Мальчик задумчиво посмотрел на наставника и печально покачал головой.

— Христиане! — проговорил он. — Непохоже! — И, видимо, утомившись вести далее такой серьезный разговор, переменил тему: — А знаешь, княжна Каркашвилли тебя в церкви все искала. Где же ты был? Твой отец говорит, что тебе не следует ходить далеко по городу… — Вдруг, обратив внимание на пустые ножны, царевич вскрикнул: — А где же твой кинжал?

Леон смутился. Ему не хотелось рассказывать о происшедшем с ним случае, потому что это всполошило бы все дремавшее в Москве «грузинское царство» и встревожило бы его отца, дорожившего кинжалом, который переходил к старшему в их роде и был получен Леоном в день его совершеннолетия, незадолго до приезда их на чужбину.

— Я отдал его починить, — неуверенно ответил он.

Царевич пытливо взглянул на него, но ничего не сказал, а только пошевелил губами, что всегда означало, что он не совсем удовлетворен ответом. Потом он вдруг вспомнил, зачем пришел сюда, и сказал:

— Я зашел сказать тебе… Знаешь, ведь у матушки сегодня гости.

— Да?.. — рассеянно спросил Леон.

— Тебя разве не интересует— кто? — загадочно проговорил мальчик.

— Ну, кто же?

— Царевны-сестры! Матушка сказала— важные, и зовут их: одну— Татьяна Михайловна, а другую— Анна Михайловна. Матушка ждет от них многого…

— Напрасно! Все так, одни разговоры; здесь женщины — не то, что наши, ни до чего не касаются, ничего не знают и никакого значения не имеют.

— Царь своих сестер любит, — внушительно произнес царевич.

Леон безнадежно махнул рукой.

Кого не любил «тишайший» царь Алексей Михайлович? И под чьим влиянием только он не находился? Слабохарактерный, добродушный, он так же часто менялся в настроениях и чувствах, как апрельское солнце. С какой стороны подует ветер, в ту сторону он и повернется. До трусости избегавший каких-либо неудовольствий и кислых лиц, он готов был на всевозможные уступки и сделки, лишь бы удержать вокруг себя мир и тишину.
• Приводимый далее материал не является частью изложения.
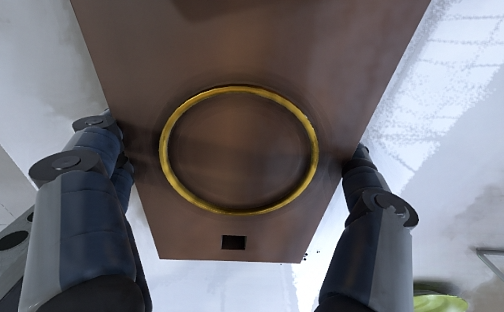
Будучи по природе своей слишком мягким, Алексей Михайлович не мог не уступить большого влияния окружающим его людям; он был вспыльчив, но невыдержлив, слишком доверялся лицам недостойным, но действующим дерзко и смело, и хотя отлично понимал людей, но не имел характера поступать с ними по заслугам.

Зато в минуту вспышки Алексей Михайлович не знал пощады таким людям, как бы мстя им за долгие годы обнаруживаемой им слабости. Так, например, он отлично видел, кто такой был его тесть Милославский, но, не имея сил обидеть жену и видеть всю ее многочисленную родню с грустными лицами, выносил этого коварного, жадного и низкого боярина, которому он уступал во всем, лишь бы не было вокруг него печальных лиц, лишь бы уклониться ему как-нибудь от ссор и слез.

Поэтому рассчитывать, надеяться на него не было решительно никакой возможности. Стоило кому-нибудь наговорить, нашептать царю что-либо, и уже решенное дело отменялось… Если же самому царю почему-либо хотелось исполнить просимое, или просившее лицо было мило ему, то он тянул решение, хитрил, прибегал к уверткам, как вот, например, теперь в грузинском деле; здесь ему, по природной доброте души, очень хотелось помочь, но у него не хватало силы воли заставить своих жадных и строптивых бояр выслать грузинскому царю на подмогу требуемую им казну и ратных людей.

Все это уже давно поняли и сама грузинская царевна, и Леон, да и все ее приближенные, но они все ждали случая или человека, который постоял бы за их правое дело.

— Пойдем к царевне, если у нее гости! — сказал Леон царевичу.

Тот молча последовал за наставником.

Между ними установились дружеские отношения, мало походившие на отношения наставника и воспитанника. Юный грузинский царевич был смышленым, не по летам развитым мальчиком. Ему рано пришлось видеть и пережить много такого, о чем другим детям его лет и слышать даже не приходилось. Да и само воспитание вольных горных сынов совершенно разнилось от воспитания, например, русских мальчиков той эпохи. В то время как последние всецело находились чуть ли не до совершеннолетнего возраста под ведением мамушек и нянюшек, грузинские мальчики умели уже стрелять из лука, недурно владеть кинжалом и скакать на неукротимом коне по крутым горам через буйные потоки следом за суровым отцом или смельчаком-братом.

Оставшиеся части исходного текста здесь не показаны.